I think we should be color blind. I also think we have to recognize when people overcome certain obstacles to get to where they are and to achieve what they have (like an Asian or Hispanic kid who just moved to the US a few years ago and yet learned the language and succeeded in spite of this disadvantage, or like a kid of any color growing up in what would be considered a "lower socioeconomic class" and so maybe didn't have access to the same educational opportunities).

If people want to talk about what's wrong with how this all works, let's talk about the NBA recruiting kids straight out of high school (most of whom are minorities). Does anybody think this sets a good example for youth in terms of the importance of higher education (or any education for that matter)? This is totally off topic but it's just my way of bringing up the point that arguments about things like admission on the basis of race setting a good example for the community are flawed because there are too many inconsistencies in the way society works. If you want change, the first thing to do isn't trying to force percentile-meeting medical school admissions.

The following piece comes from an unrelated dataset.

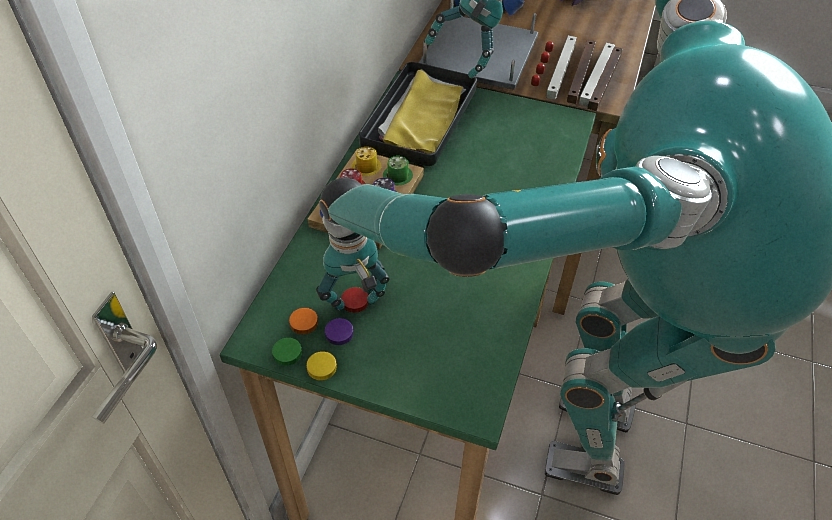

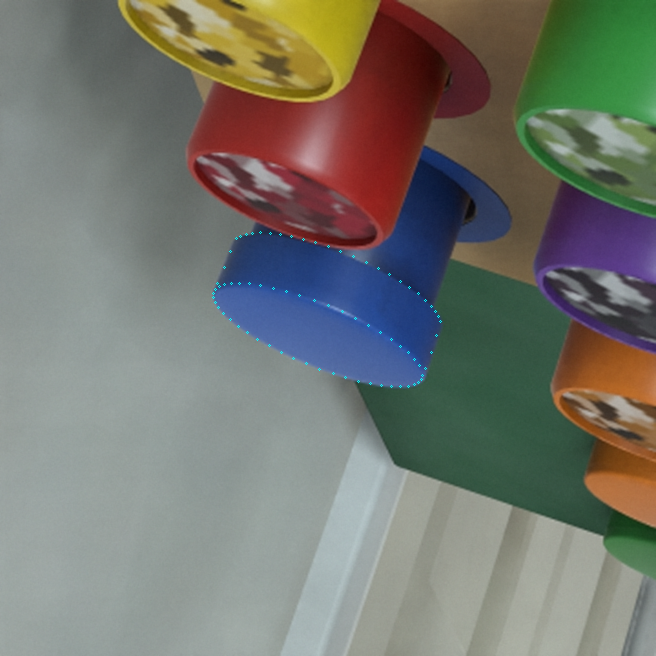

The rich black guy who grew up in a mllion dollar house most likely has a great education to begin with that they'd get the resource to learn on the same level as a rich Asian or white person. Also, let me emphasize that with that said it is quite obvious that even if they weren't black they'd probably get in because they'd have the resources to do well at their expense. The rich african american is not as common as the rich white guy or Indian guy when you look at the overall population. The educated rich African American is even less common then the rich African American because there are several rich athletes and people in the entertainment industry (i.e. singers, actors/actresses, etc.). However, finding people who as well educated from AA backgrounds is a lo rarer then ORM populations or majority populations on the whole. So I tend to disagree with you. I'm Asian Indian but I do see and understand that the world is not as black and white as some people make it out to be.
 
I think AOA membership and Step 1 scores measure an applicant's ability to learn and their work ethic. If I were a residency director, I would use these criteria rather than judgments about "great hands & hand-eye coordination" to pick our nation's future surgeons.

So yes, given two medical students who want to be surgeons, the AOA 240 Step 1 is more likely to be a great, successful surgeon than the bottom of the class 182 Step 1. Do you disagree?

PS: You don't need great hands to be a surgeon. It's more of repetition and practice than natural talent.

The stupidity of what you are not understanding is that the 240 step 1 person is bound to go into a competitive field like surgery, derm, rad onco, but then who is left to treat the lay person as he needs to see a family practice doctor?? That's right!!! It is going to be the person who might not have necessarily been the highest scorer in the class but who knows how to be successful at what they do in a family practice.